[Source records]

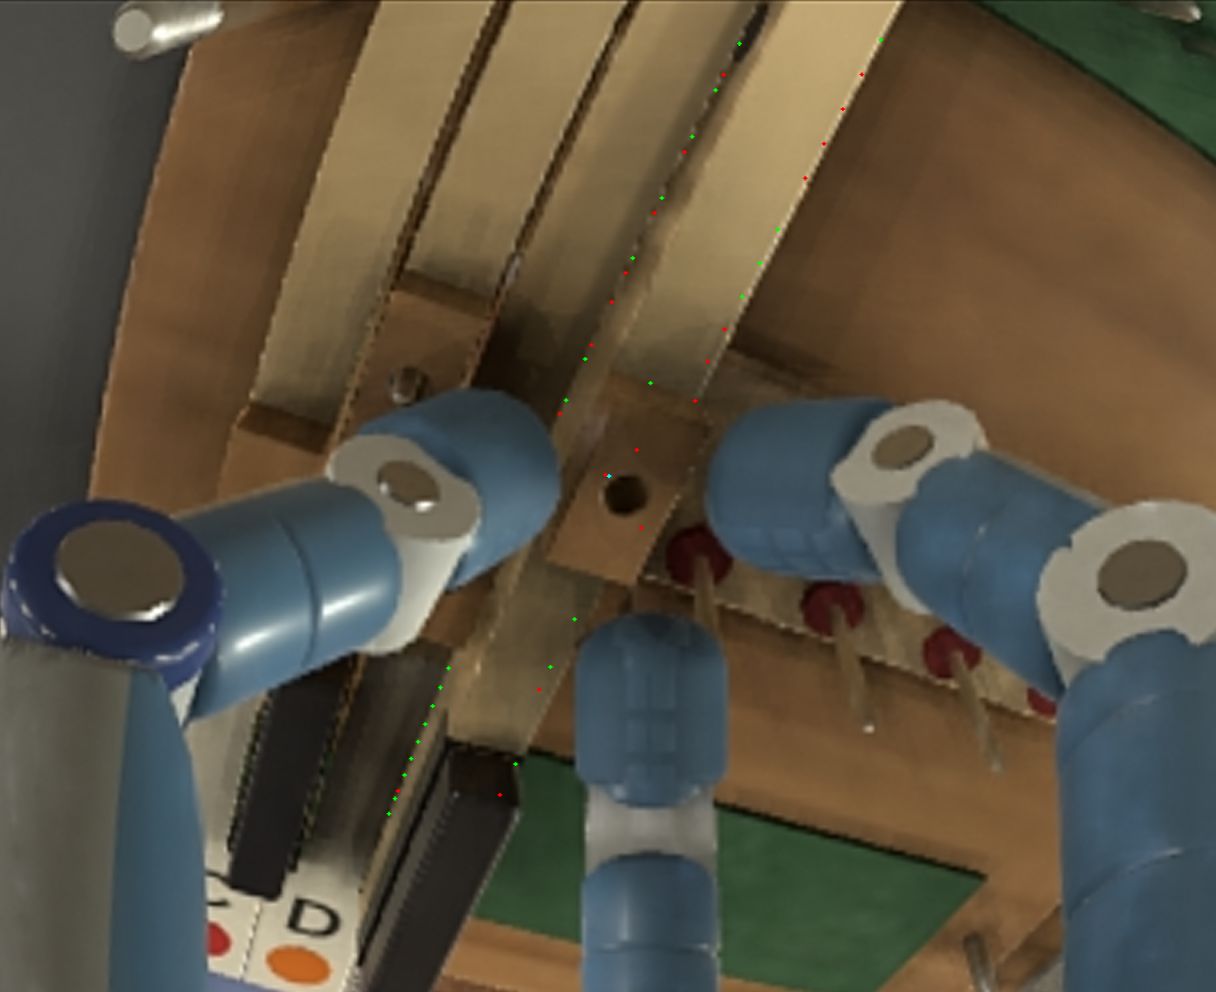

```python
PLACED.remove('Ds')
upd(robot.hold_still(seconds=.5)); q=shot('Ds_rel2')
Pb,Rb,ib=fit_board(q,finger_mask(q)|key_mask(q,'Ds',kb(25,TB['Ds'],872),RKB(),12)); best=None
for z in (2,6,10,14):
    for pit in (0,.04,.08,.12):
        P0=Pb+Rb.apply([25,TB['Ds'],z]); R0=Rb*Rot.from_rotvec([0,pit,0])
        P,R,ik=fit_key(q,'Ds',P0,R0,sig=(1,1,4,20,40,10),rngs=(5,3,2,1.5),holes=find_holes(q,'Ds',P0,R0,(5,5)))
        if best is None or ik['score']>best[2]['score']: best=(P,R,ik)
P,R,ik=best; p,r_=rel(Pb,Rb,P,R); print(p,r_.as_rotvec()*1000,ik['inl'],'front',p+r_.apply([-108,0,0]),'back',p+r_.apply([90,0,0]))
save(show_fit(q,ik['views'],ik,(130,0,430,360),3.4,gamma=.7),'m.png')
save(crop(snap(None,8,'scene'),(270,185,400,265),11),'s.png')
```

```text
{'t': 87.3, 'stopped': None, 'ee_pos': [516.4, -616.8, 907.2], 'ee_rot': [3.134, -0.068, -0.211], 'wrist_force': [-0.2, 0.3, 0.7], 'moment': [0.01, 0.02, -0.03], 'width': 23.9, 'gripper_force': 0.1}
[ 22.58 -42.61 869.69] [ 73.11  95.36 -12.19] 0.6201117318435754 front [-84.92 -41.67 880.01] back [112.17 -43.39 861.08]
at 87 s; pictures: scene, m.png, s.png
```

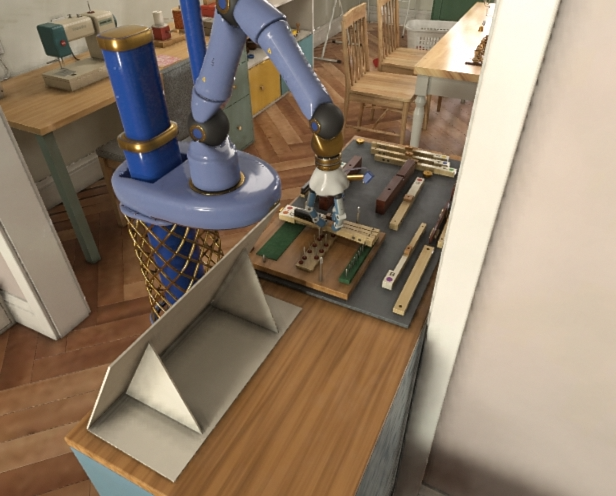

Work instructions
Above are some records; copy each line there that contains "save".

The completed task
save(show_fit(q,ik['views'],ik,(130,0,430,360),3.4,gamma=.7),'m.png')
save(crop(snap(None,8,'scene'),(270,185,400,265),11),'s.png')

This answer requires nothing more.